We also live in a world heavily influenced by religions and cultures with beliefs of heaven and hell, god and satan, right and wrong that were formed in times when we did not have the scientific knowledge to explain solar eclipses, spring tides, locust plagues or other mind blowing natural phenomena. 

It is within this environment we need to communicate the climate, plastic pollution, biodiversity, and public health crises (to name just a few), and the changes we need to rapidly make. 

It is little wonder businesses struggle.

How do they make the best ethical, environmental, and economic decisions while communicating them to their customers and other stakeholders. How do they be the educators while also delivering their products and services to their customers desires? How do they explain they use palm oil while their competitors tout they are palm oil free? How do they explain they use plastic packaging while their competitors tout their use of glass? 

(The desperate need for industry competitors to get over themselves and collaborate on these huge challenges that far outweigh their importance is a blog for another day)

It is little wonder greenwashing is so rife. I’m not giving those that do it any excuse – greenwashing is a fundamental threat to the health and well being of our environments, communities, and economies due to the misinformation it provides, and share confusion and distrust it evokes in our societies – (look no further than the bastardization of the term “biodegradable”) – but it is often done out of ignorance as much as it is down out of malice. It’s also commonly done from simple laziness or due to time and cost pressures. All of which can be avoided if businesses develop themselves a comprehensive sustainability strategy or deliver a comprehensive sustainability report. (See our Services page).

The challenge for business leaders is to take the time to deeply understand these problems, their root cause, how they are all connected, and the solutions at their disposal.

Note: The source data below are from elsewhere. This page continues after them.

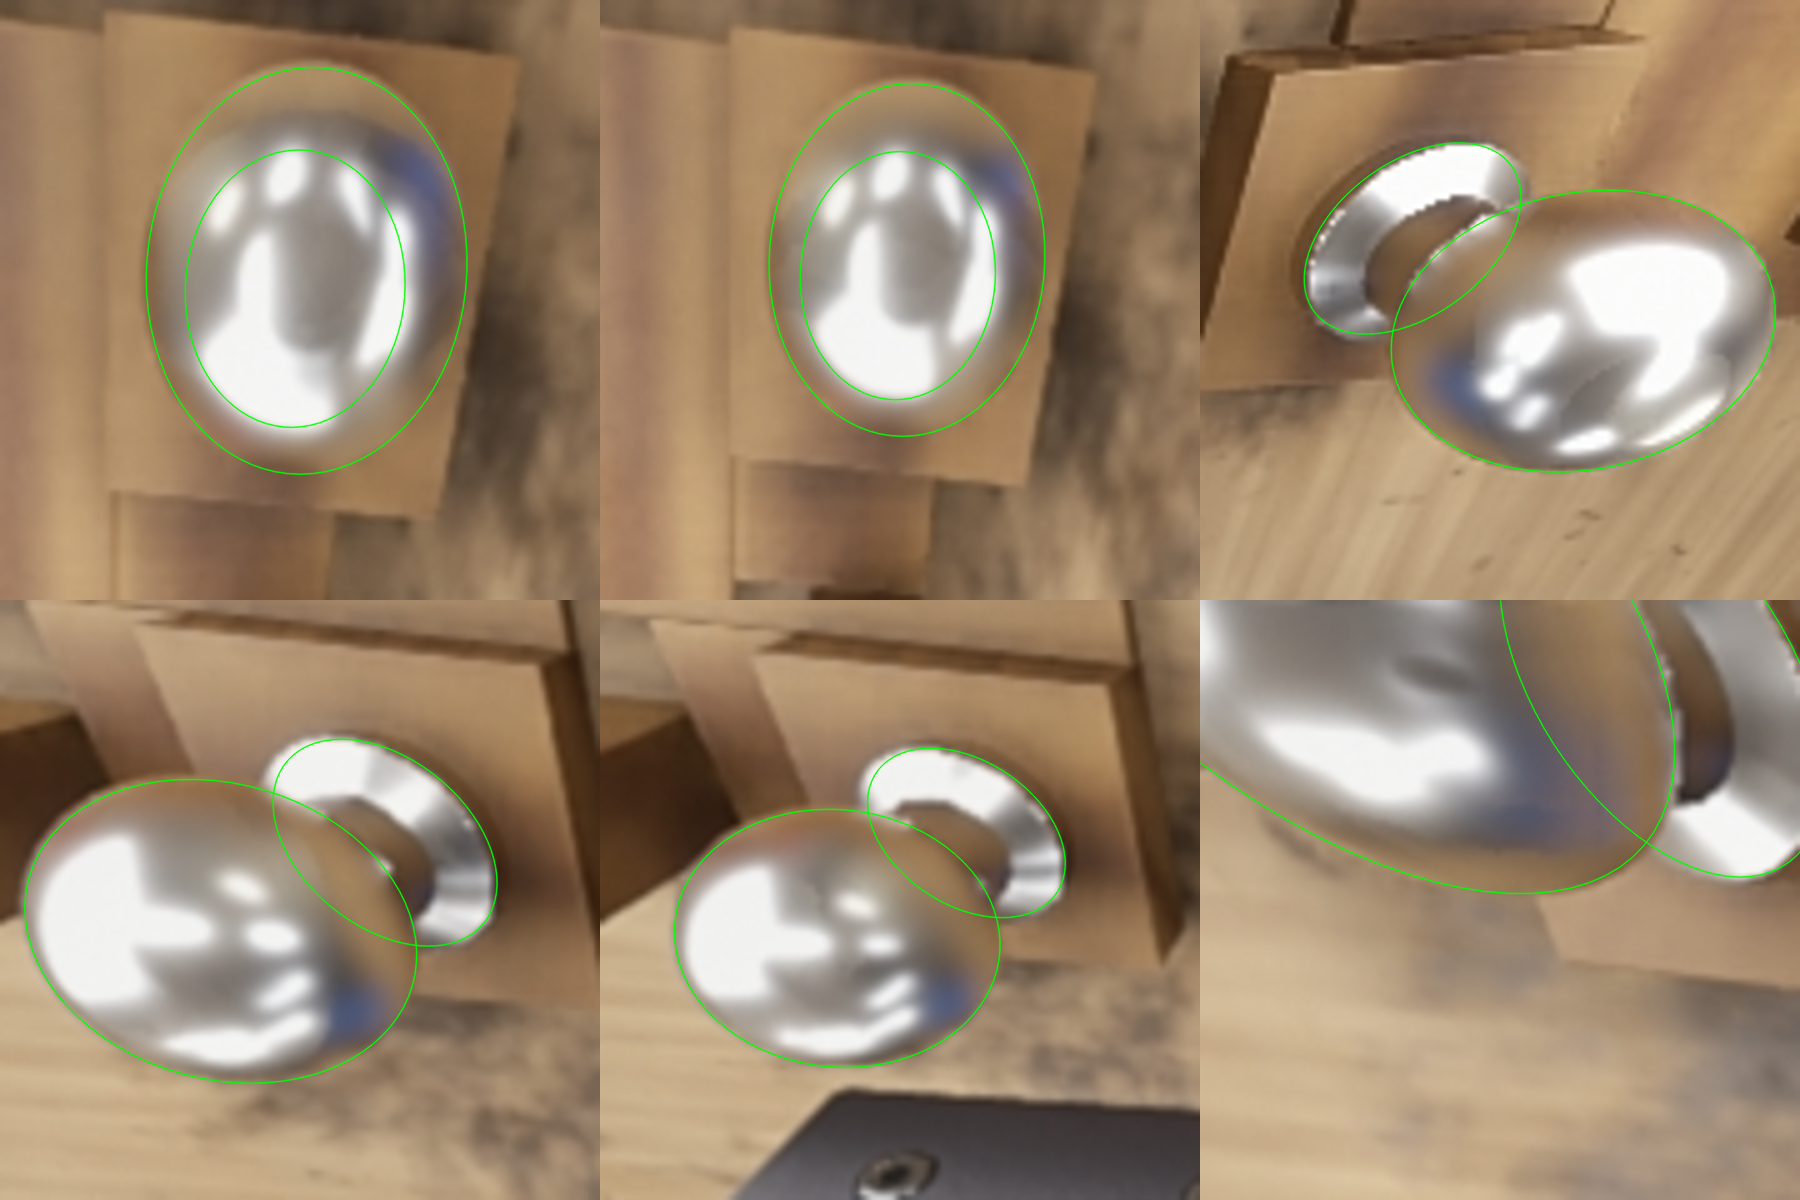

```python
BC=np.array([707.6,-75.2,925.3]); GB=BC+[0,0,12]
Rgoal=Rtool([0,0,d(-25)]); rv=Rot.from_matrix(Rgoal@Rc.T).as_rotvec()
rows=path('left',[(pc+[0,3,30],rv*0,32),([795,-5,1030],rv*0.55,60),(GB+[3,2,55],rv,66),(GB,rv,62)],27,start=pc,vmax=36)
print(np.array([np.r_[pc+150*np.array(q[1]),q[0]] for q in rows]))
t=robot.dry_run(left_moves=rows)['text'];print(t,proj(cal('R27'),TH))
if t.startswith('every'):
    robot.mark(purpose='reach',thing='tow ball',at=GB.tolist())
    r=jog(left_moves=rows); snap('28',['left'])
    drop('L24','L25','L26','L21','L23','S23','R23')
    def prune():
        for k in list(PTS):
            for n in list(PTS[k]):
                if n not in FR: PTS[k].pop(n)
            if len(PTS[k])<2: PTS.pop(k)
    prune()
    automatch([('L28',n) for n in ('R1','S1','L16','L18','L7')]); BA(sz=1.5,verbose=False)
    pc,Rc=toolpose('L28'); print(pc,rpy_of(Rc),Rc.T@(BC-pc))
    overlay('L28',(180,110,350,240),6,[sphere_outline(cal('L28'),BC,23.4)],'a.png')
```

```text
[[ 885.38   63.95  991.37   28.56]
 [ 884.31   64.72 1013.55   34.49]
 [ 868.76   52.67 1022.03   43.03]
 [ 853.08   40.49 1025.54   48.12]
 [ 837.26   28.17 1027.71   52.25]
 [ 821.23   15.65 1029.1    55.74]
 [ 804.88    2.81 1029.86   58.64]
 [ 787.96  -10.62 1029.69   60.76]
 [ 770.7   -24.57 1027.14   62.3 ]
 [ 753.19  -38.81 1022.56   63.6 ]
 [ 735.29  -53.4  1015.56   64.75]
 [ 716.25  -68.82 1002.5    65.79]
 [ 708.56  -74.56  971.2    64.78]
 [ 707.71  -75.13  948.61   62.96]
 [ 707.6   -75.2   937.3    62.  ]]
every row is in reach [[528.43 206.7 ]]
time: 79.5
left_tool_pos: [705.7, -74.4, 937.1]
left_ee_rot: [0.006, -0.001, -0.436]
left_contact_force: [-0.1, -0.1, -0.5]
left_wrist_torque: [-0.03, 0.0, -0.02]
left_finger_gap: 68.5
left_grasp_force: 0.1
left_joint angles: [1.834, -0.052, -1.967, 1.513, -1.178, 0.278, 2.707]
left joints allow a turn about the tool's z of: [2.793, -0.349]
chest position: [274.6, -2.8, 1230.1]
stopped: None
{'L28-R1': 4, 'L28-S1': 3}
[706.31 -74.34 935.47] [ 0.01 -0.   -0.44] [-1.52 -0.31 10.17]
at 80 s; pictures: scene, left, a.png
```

Then face up to the contributions their business is having to these problems, make an informed plan or decision, and communicate that confidently and accurately to their stakeholders – at their corresponding levels of knowledge and attention span. 

This is why we have created our 3 Levels of Communicating Sustainability. But that is a blog for another day (you can download our Communicating Sustainability here).

This is business and being a business leader in the 21st-century. Whether we like it or not we find ourselves in a time in human history in which we have to reset our course to live in harmony with the laws of the universe and the natural systems of our planet (aka live sustainably) or face complete environmental, societal, and economic collapse. 

Although the world is magically complex it is also relatively simple. Every natural system in the world is circular. It is a water cycle, carbon cycle, nitrogen cycle. It is the CIRCLE of life. 

So if we are to live sustainably on this planet (or others) we quite simply have to operate our businesses, societies, and economies in a circular way. 

And that is the ultimate goal for businesses who want to “be sustainable” – be circular. 

Generate no waste, no pollution, and power your operations using 100% renewable energy. That should be every businesses ultimate goal. 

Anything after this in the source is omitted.